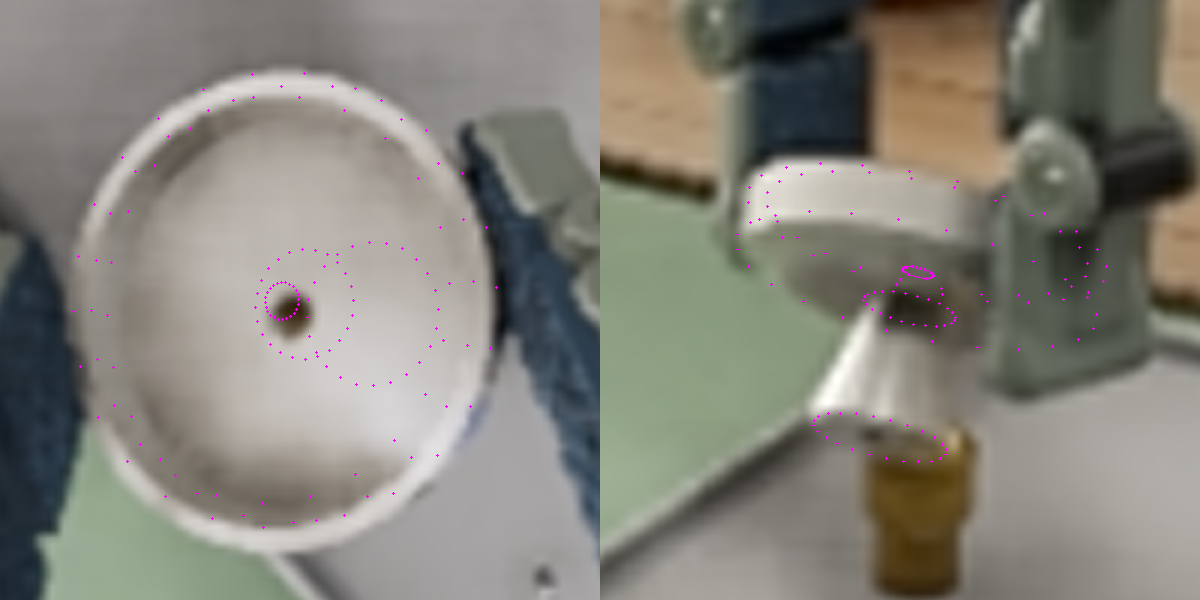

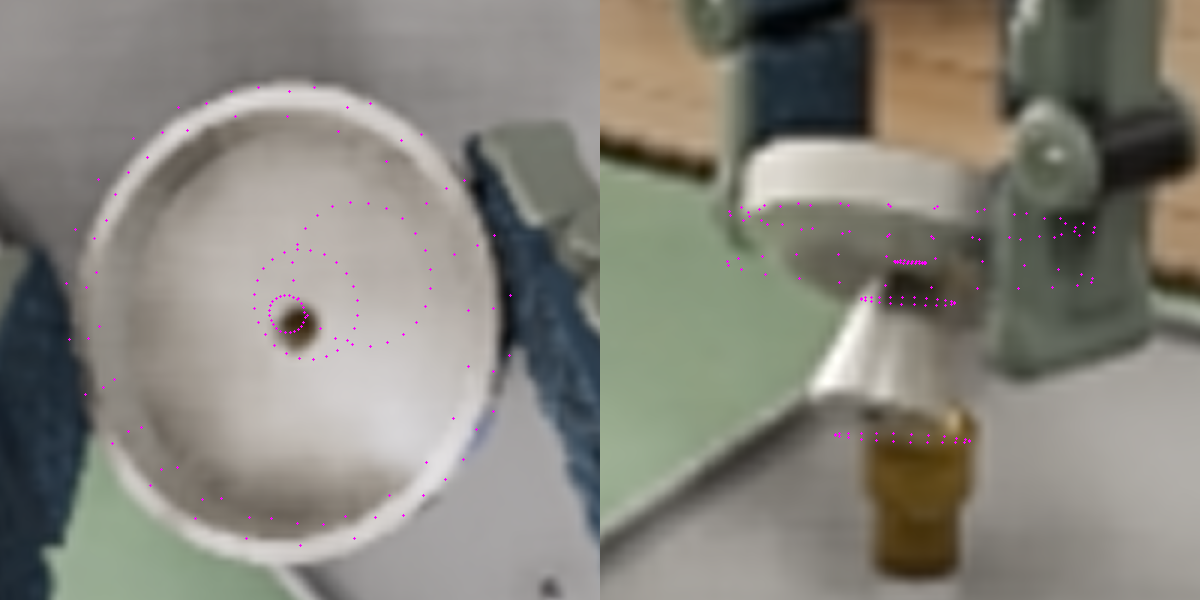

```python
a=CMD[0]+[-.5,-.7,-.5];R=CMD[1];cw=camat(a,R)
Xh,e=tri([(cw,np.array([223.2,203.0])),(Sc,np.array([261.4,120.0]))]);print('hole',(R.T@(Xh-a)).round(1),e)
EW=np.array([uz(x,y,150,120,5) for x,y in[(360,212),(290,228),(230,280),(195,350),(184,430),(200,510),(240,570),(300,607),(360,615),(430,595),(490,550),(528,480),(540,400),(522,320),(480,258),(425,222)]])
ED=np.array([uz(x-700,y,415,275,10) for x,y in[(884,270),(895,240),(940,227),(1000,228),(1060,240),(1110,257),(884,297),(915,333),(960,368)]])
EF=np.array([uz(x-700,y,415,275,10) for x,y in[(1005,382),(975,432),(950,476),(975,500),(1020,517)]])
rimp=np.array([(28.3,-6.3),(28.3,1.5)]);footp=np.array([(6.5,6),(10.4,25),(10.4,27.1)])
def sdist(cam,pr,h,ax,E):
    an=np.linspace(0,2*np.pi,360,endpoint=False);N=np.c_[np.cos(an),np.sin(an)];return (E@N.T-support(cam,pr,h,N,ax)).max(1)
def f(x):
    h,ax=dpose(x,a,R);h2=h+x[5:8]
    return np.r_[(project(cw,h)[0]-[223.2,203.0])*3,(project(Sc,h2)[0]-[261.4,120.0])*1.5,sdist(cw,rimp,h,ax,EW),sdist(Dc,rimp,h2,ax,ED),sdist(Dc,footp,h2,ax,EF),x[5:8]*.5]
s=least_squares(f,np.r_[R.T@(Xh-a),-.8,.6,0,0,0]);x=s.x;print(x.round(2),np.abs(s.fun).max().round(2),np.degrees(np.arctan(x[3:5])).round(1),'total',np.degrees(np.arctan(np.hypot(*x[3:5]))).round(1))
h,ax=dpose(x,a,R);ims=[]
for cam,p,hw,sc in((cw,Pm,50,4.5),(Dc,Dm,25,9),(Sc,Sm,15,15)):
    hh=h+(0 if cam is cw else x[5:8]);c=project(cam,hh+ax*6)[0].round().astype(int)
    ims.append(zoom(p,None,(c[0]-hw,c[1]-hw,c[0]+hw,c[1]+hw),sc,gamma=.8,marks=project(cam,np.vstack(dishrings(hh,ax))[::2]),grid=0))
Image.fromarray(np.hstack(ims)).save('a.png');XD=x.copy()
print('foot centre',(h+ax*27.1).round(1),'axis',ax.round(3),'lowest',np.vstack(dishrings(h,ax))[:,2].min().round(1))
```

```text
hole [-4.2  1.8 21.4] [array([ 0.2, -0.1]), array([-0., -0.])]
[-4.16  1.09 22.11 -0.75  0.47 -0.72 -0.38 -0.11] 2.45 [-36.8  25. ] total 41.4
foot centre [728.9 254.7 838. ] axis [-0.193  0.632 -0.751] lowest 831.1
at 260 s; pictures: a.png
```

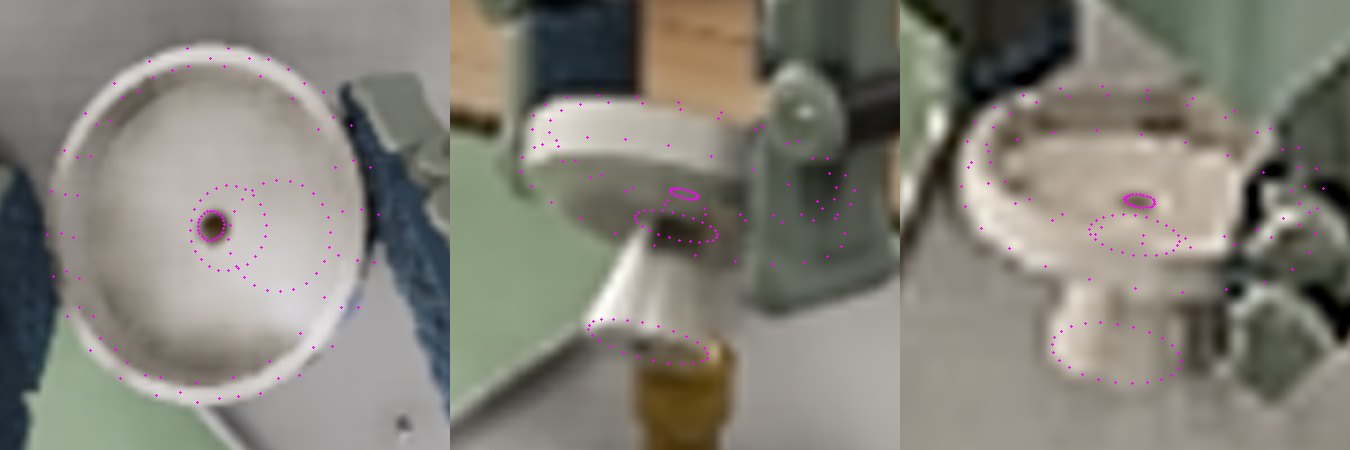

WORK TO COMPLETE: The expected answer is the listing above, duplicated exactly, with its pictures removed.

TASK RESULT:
```python
a=CMD[0]+[-.5,-.7,-.5];R=CMD[1];cw=camat(a,R)
Xh,e=tri([(cw,np.array([223.2,203.0])),(Sc,np.array([261.4,120.0]))]);print('hole',(R.T@(Xh-a)).round(1),e)
EW=np.array([uz(x,y,150,120,5) for x,y in[(360,212),(290,228),(230,280),(195,350),(184,430),(200,510),(240,570),(300,607),(360,615),(430,595),(490,550),(528,480),(540,400),(522,320),(480,258),(425,222)]])
ED=np.array([uz(x-700,y,415,275,10) for x,y in[(884,270),(895,240),(940,227),(1000,228),(1060,240),(1110,257),(884,297),(915,333),(960,368)]])
EF=np.array([uz(x-700,y,415,275,10) for x,y in[(1005,382),(975,432),(950,476),(975,500),(1020,517)]])
rimp=np.array([(28.3,-6.3),(28.3,1.5)]);footp=np.array([(6.5,6),(10.4,25),(10.4,27.1)])
def sdist(cam,pr,h,ax,E):
    an=np.linspace(0,2*np.pi,360,endpoint=False);N=np.c_[np.cos(an),np.sin(an)];return (E@N.T-support(cam,pr,h,N,ax)).max(1)
def f(x):
    h,ax=dpose(x,a,R);h2=h+x[5:8]
    return np.r_[(project(cw,h)[0]-[223.2,203.0])*3,(project(Sc,h2)[0]-[261.4,120.0])*1.5,sdist(cw,rimp,h,ax,EW),sdist(Dc,rimp,h2,ax,ED),sdist(Dc,footp,h2,ax,EF),x[5:8]*.5]
s=least_squares(f,np.r_[R.T@(Xh-a),-.8,.6,0,0,0]);x=s.x;print(x.round(2),np.abs(s.fun).max().round(2),np.degrees(np.arctan(x[3:5])).round(1),'total',np.degrees(np.arctan(np.hypot(*x[3:5]))).round(1))
h,ax=dpose(x,a,R);ims=[]
for cam,p,hw,sc in((cw,Pm,50,4.5),(Dc,Dm,25,9),(Sc,Sm,15,15)):
    hh=h+(0 if cam is cw else x[5:8]);c=project(cam,hh+ax*6)[0].round().astype(int)
    ims.append(zoom(p,None,(c[0]-hw,c[1]-hw,c[0]+hw,c[1]+hw),sc,gamma=.8,marks=project(cam,np.vstack(dishrings(hh,ax))[::2]),grid=0))
Image.fromarray(np.hstack(ims)).save('a.png');XD=x.copy()
print('foot centre',(h+ax*27.1).round(1),'axis',ax.round(3),'lowest',np.vstack(dishrings(h,ax))[:,2].min().round(1))
```

```text
hole [-4.2  1.8 21.4] [array([ 0.2, -0.1]), array([-0., -0.])]
[-4.16  1.09 22.11 -0.75  0.47 -0.72 -0.38 -0.11] 2.45 [-36.8  25. ] total 41.4
foot centre [728.9 254.7 838. ] axis [-0.193  0.632 -0.751] lowest 831.1
at 260 s; pictures: a.png
```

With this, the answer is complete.